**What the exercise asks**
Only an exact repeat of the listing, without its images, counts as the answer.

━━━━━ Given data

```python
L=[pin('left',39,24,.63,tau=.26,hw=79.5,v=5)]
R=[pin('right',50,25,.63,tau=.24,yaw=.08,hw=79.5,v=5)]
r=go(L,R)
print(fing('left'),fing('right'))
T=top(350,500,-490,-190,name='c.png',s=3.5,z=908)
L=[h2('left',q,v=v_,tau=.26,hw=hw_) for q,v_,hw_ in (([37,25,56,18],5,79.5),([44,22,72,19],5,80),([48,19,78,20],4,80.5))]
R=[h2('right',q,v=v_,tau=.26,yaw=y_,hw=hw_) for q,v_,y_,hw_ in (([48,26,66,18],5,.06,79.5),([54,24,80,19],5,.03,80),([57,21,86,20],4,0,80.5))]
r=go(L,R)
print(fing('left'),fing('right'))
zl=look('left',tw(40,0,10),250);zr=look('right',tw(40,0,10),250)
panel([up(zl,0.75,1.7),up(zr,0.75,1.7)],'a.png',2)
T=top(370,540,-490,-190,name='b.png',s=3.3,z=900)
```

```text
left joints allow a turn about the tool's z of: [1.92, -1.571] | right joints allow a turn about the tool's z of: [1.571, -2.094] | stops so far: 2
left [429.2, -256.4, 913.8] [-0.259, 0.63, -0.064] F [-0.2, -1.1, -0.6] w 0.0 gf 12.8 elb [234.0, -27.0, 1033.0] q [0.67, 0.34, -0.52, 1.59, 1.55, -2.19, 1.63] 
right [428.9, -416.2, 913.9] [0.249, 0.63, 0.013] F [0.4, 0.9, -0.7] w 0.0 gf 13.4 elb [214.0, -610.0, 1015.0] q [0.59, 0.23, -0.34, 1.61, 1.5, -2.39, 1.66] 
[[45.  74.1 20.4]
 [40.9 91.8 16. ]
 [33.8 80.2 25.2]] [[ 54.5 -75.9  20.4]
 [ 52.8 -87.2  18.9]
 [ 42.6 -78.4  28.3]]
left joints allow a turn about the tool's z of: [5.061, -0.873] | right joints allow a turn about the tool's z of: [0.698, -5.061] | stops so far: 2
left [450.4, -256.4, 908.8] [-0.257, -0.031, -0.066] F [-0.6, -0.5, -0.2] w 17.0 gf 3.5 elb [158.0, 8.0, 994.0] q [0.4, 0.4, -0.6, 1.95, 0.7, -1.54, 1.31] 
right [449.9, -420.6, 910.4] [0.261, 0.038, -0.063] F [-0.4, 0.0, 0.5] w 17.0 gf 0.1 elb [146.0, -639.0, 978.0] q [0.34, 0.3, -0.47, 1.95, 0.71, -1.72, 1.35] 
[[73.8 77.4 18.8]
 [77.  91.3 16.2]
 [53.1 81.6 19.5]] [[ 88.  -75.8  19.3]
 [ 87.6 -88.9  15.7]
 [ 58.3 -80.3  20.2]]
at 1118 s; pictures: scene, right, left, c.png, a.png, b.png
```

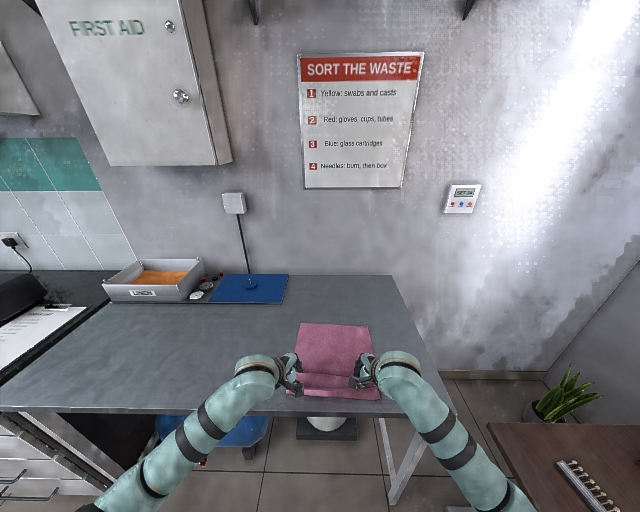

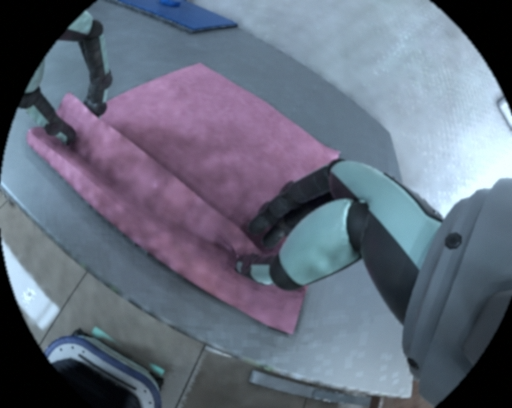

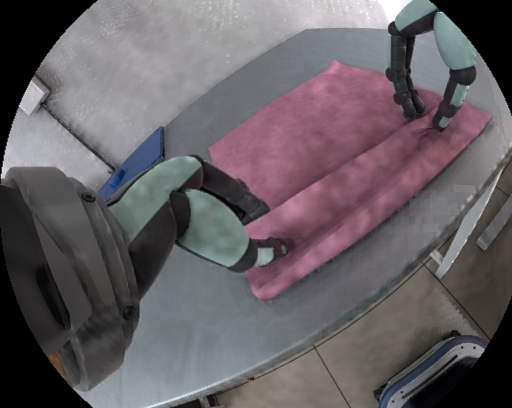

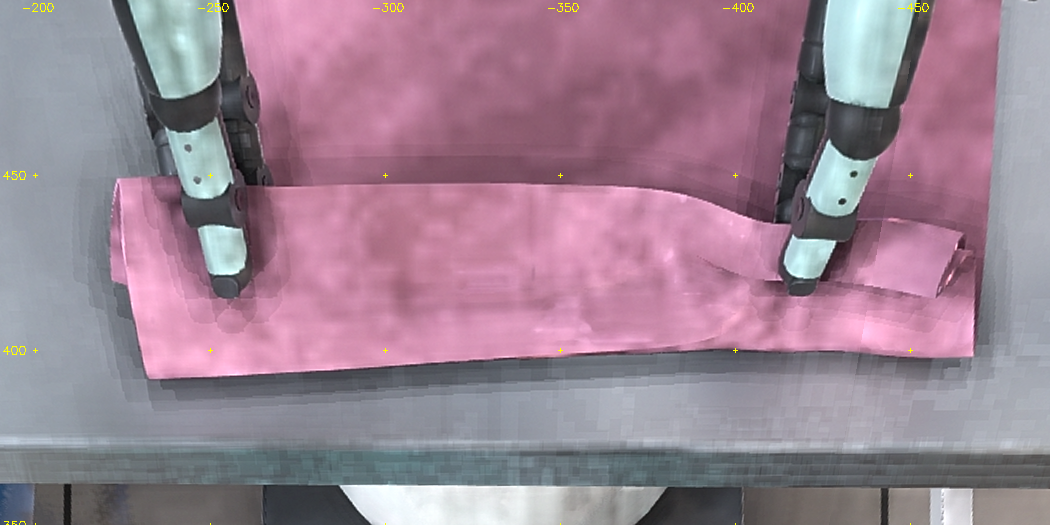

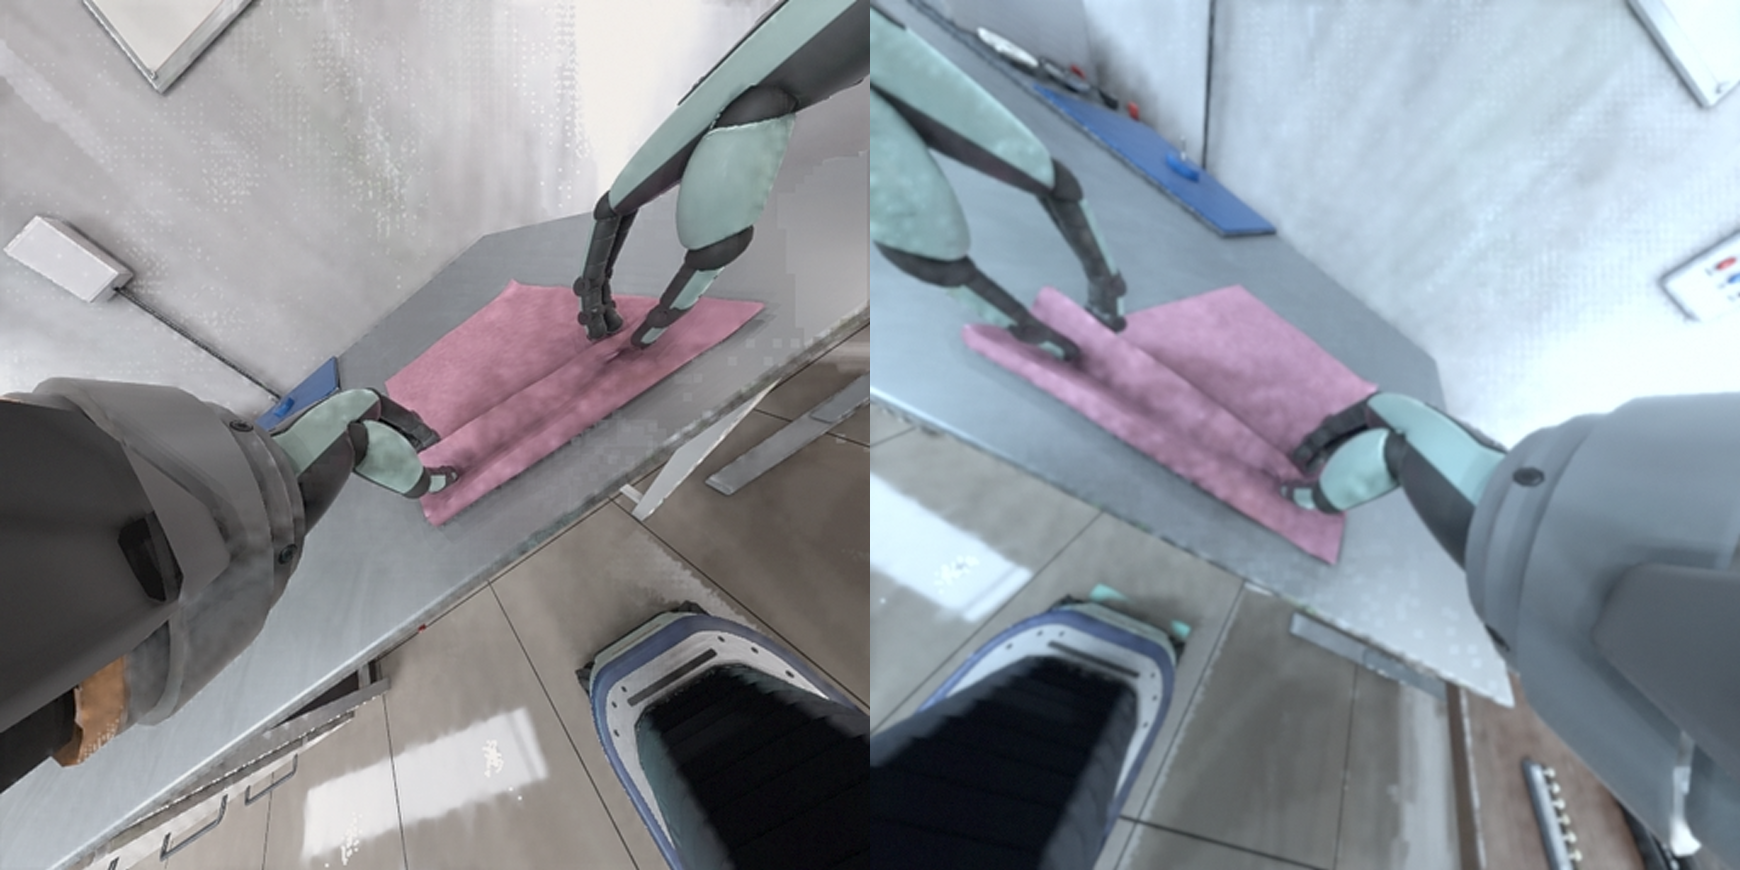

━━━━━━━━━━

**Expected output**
```python
L=[pin('left',39,24,.63,tau=.26,hw=79.5,v=5)]
R=[pin('right',50,25,.63,tau=.24,yaw=.08,hw=79.5,v=5)]
r=go(L,R)
print(fing('left'),fing('right'))
T=top(350,500,-490,-190,name='c.png',s=3.5,z=908)
L=[h2('left',q,v=v_,tau=.26,hw=hw_) for q,v_,hw_ in (([37,25,56,18],5,79.5),([44,22,72,19],5,80),([48,19,78,20],4,80.5))]
R=[h2('right',q,v=v_,tau=.26,yaw=y_,hw=hw_) for q,v_,y_,hw_ in (([48,26,66,18],5,.06,79.5),([54,24,80,19],5,.03,80),([57,21,86,20],4,0,80.5))]
r=go(L,R)
print(fing('left'),fing('right'))
zl=look('left',tw(40,0,10),250);zr=look('right',tw(40,0,10),250)
panel([up(zl,0.75,1.7),up(zr,0.75,1.7)],'a.png',2)
T=top(370,540,-490,-190,name='b.png',s=3.3,z=900)
```

```text
left joints allow a turn about the tool's z of: [1.92, -1.571] | right joints allow a turn about the tool's z of: [1.571, -2.094] | stops so far: 2
left [429.2, -256.4, 913.8] [-0.259, 0.63, -0.064] F [-0.2, -1.1, -0.6] w 0.0 gf 12.8 elb [234.0, -27.0, 1033.0] q [0.67, 0.34, -0.52, 1.59, 1.55, -2.19, 1.63] 
right [428.9, -416.2, 913.9] [0.249, 0.63, 0.013] F [0.4, 0.9, -0.7] w 0.0 gf 13.4 elb [214.0, -610.0, 1015.0] q [0.59, 0.23, -0.34, 1.61, 1.5, -2.39, 1.66] 
[[45.  74.1 20.4]
 [40.9 91.8 16. ]
 [33.8 80.2 25.2]] [[ 54.5 -75.9  20.4]
 [ 52.8 -87.2  18.9]
 [ 42.6 -78.4  28.3]]
left joints allow a turn about the tool's z of: [5.061, -0.873] | right joints allow a turn about the tool's z of: [0.698, -5.061] | stops so far: 2
left [450.4, -256.4, 908.8] [-0.257, -0.031, -0.066] F [-0.6, -0.5, -0.2] w 17.0 gf 3.5 elb [158.0, 8.0, 994.0] q [0.4, 0.4, -0.6, 1.95, 0.7, -1.54, 1.31] 
right [449.9, -420.6, 910.4] [0.261, 0.038, -0.063] F [-0.4, 0.0, 0.5] w 17.0 gf 0.1 elb [146.0, -639.0, 978.0] q [0.34, 0.3, -0.47, 1.95, 0.71, -1.72, 1.35] 
[[73.8 77.4 18.8]
 [77.  91.3 16.2]
 [53.1 81.6 19.5]] [[ 88.  -75.8  19.3]
 [ 87.6 -88.9  15.7]
 [ 58.3 -80.3  20.2]]
at 1118 s; pictures: scene, right, left, c.png, a.png, b.png
```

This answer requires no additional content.